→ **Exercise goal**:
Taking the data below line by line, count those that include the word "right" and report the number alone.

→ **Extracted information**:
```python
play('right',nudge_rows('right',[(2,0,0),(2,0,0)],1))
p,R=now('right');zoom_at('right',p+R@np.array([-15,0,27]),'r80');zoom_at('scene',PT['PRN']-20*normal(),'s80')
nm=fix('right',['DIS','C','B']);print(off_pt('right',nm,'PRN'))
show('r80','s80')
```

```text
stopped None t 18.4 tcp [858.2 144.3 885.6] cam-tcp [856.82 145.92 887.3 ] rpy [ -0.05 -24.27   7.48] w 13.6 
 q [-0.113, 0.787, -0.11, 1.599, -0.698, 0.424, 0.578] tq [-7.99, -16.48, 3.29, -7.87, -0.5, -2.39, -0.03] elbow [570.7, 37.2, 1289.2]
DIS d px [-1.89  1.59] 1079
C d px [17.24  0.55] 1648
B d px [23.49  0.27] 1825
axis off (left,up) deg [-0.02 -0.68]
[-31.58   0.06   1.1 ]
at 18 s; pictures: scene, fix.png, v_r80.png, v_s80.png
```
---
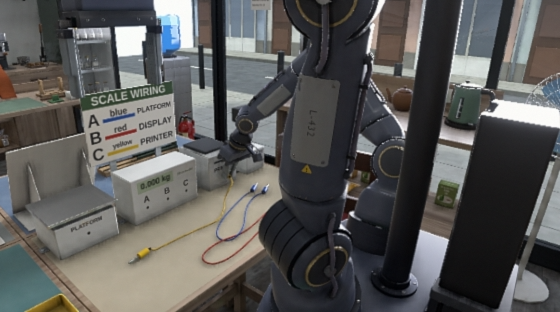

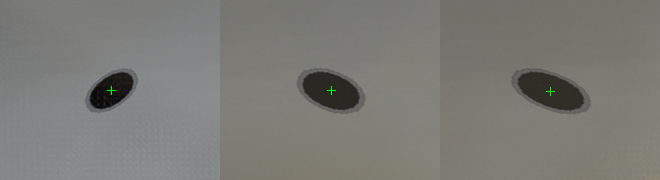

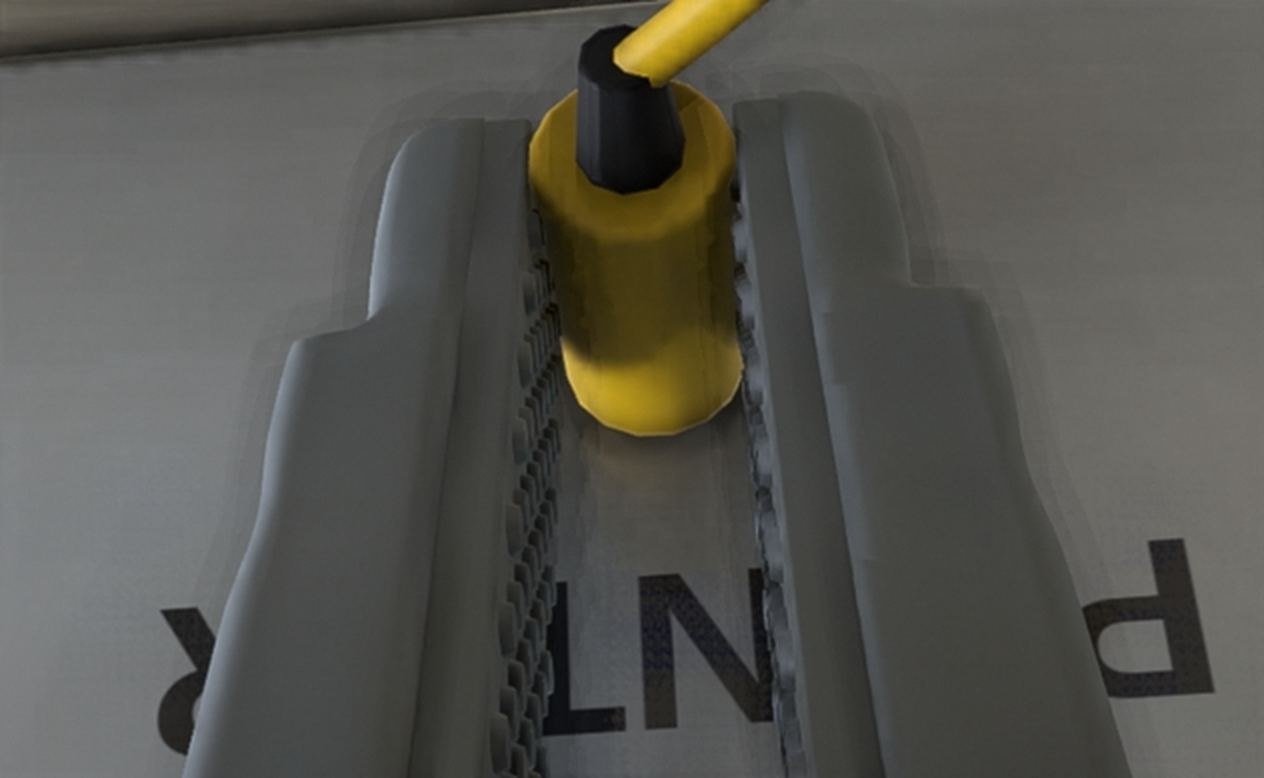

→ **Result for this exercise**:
3